I received a dispatch from Brigadier-General Granger and one from Major-General Milroy that 2,800 rebels, with artillery, were crossing the river at Claysville, but not stating under whose command and what direction they were moving. If I receive the arms and ammunition as soon as possible, I can hold this post. If I should need any re-enforcements I will telegraph.
Colonel, Commanding Post.
HDQRS. MILITARY DIVISION OF THE MISSISSIPPI,
In the Field, near Chattahoochee River, July 15, 1864.
General JOHN E. SMITH,
The general will move forward some little distance to-morrow, but will be glad to see you. Your telegram has not been received, but that by courier came this noon.
L. M. DAYTON,
SPECIAL FIELD ORDERS,
HDQRS. FIFTEENTH ARMY CORPS,
Near Roswell Factory, Ga., Numbers 53.
July 15, 1864.
* * * * *
II. Brigadier General Charles R. Woods will assume command of the First Division during the temporary absence of Brigadier General P. J. Osterhaus.

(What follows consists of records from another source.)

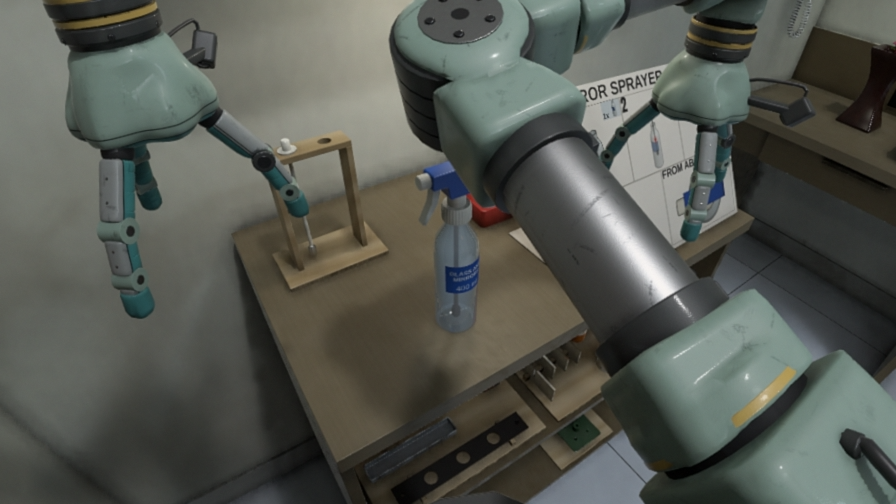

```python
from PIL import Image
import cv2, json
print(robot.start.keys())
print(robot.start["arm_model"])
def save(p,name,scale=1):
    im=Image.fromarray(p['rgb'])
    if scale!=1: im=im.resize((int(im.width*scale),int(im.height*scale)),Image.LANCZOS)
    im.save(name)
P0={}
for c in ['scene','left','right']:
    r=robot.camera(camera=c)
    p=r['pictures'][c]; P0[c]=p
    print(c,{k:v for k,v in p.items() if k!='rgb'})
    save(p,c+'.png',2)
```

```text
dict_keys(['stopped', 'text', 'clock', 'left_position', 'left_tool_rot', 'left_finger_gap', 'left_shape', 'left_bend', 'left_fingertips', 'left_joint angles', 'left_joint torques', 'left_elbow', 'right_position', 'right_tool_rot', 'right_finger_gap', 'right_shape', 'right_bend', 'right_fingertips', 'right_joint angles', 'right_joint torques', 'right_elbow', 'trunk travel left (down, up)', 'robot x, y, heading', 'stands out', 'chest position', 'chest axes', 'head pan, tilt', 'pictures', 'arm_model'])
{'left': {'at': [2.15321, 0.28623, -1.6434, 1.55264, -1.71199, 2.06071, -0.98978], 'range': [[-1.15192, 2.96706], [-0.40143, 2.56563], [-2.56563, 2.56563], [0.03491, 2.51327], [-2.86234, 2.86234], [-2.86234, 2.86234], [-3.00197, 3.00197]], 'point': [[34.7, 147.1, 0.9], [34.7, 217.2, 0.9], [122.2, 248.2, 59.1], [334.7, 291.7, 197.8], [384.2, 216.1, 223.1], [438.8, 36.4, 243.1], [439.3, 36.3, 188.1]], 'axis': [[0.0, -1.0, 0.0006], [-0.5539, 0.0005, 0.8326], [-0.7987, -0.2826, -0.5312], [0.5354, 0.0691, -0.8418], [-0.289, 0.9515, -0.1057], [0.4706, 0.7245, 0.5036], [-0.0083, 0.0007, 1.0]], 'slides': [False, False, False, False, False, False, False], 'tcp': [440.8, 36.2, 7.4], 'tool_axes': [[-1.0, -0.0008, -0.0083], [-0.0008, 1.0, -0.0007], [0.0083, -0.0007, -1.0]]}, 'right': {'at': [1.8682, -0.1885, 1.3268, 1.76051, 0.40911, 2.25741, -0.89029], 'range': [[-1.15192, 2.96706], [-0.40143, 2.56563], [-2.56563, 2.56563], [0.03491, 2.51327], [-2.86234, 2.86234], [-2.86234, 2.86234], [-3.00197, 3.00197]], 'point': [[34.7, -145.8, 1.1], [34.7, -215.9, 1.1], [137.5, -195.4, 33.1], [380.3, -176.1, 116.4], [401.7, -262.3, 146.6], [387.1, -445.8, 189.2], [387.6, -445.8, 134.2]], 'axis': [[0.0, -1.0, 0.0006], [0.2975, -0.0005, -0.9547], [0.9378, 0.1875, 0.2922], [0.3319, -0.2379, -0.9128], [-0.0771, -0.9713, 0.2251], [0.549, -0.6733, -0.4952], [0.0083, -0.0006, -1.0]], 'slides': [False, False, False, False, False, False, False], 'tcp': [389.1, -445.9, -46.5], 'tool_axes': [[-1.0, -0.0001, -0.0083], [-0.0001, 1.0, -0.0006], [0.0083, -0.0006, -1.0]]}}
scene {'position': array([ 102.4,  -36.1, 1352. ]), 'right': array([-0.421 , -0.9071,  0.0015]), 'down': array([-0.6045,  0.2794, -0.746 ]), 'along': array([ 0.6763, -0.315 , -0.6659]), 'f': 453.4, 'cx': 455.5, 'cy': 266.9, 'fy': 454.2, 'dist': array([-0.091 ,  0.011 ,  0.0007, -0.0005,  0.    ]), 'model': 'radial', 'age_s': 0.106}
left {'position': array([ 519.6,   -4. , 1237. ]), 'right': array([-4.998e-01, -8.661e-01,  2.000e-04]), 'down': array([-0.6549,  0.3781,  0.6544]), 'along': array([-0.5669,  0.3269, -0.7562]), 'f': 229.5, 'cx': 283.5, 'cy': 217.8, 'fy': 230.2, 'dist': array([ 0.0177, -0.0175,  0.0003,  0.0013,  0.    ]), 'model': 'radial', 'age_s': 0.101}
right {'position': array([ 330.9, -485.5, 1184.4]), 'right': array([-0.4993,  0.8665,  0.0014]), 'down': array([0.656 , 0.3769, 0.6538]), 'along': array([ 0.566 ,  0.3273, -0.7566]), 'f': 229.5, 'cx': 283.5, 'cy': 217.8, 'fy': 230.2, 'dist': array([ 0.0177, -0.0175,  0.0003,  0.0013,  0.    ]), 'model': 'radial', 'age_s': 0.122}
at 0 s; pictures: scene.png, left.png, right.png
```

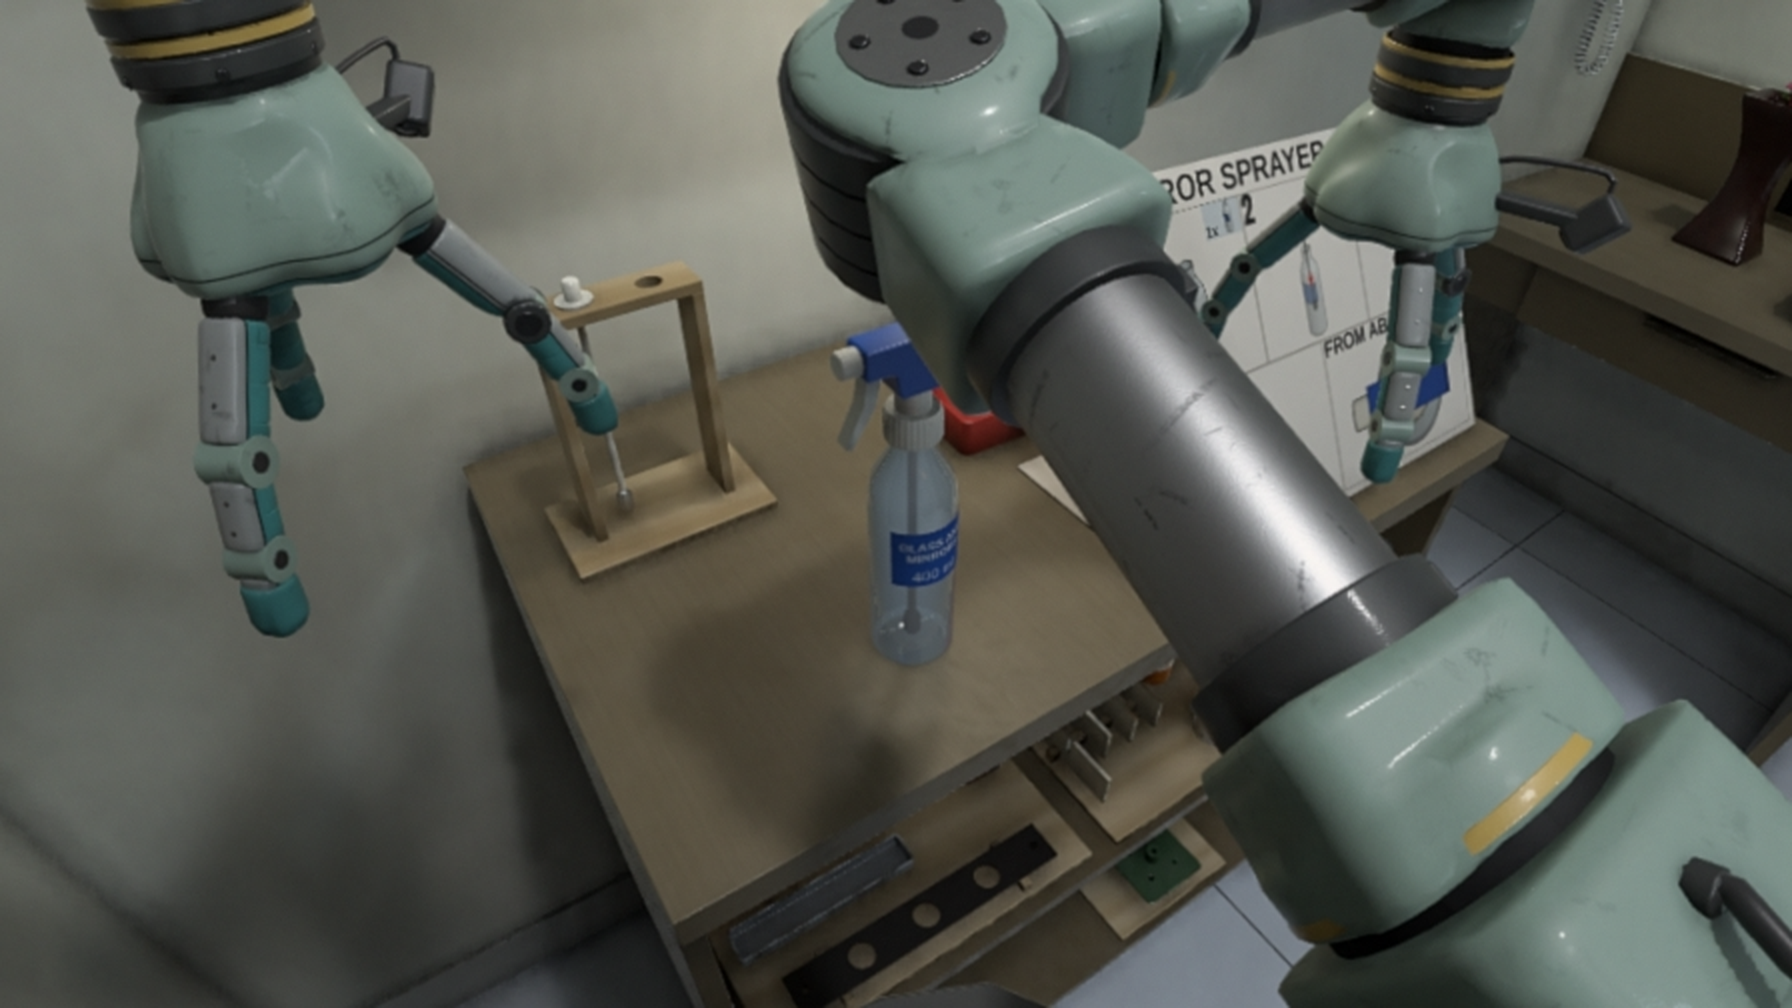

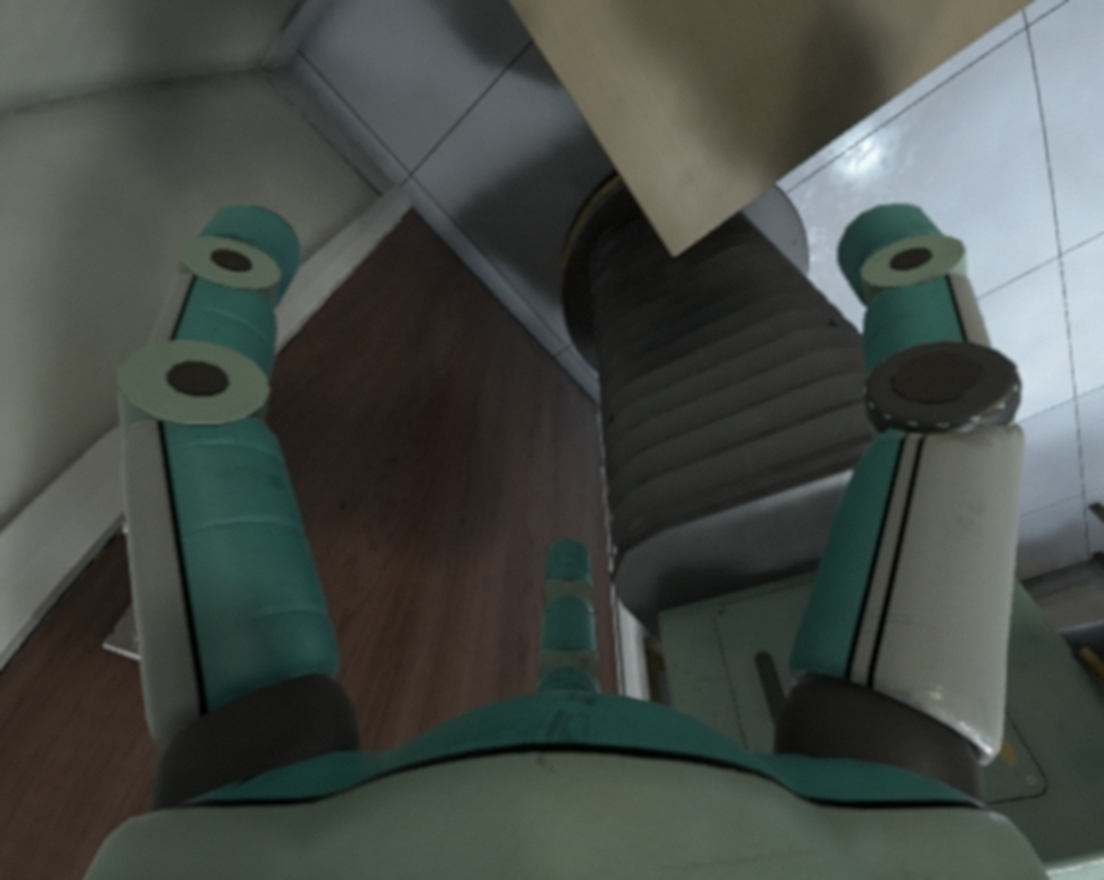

By order of Major General John A. Logan:
R. R. TOWNES,
CITY POINT, July 16, 1864-10 a. m.
The attempted invasion of Maryland having failed to give the enemy a firm foothold North, they are now returning, with possibly 25,000 troops. All the men they have here, beyond a sufficiently to hold their strong fortifications, will be an element of weakness to eat up their supplies. It is not improbable, therefore, that you will find in the next fortnight re-enforcements in your front to the number indicated above. I advise, therefore, that if you get to Atlanta you set about destroying the railroads as far to the east and south of you as possible; collect all the stores of the country for your own use, and select a point that you can hold until help can be had. I shall make a desperate effort to get a position here which will hold the enemy without the necessity of so many men. If successful, I can detach from here for other enterprises, looking as much to your assistance as anything else.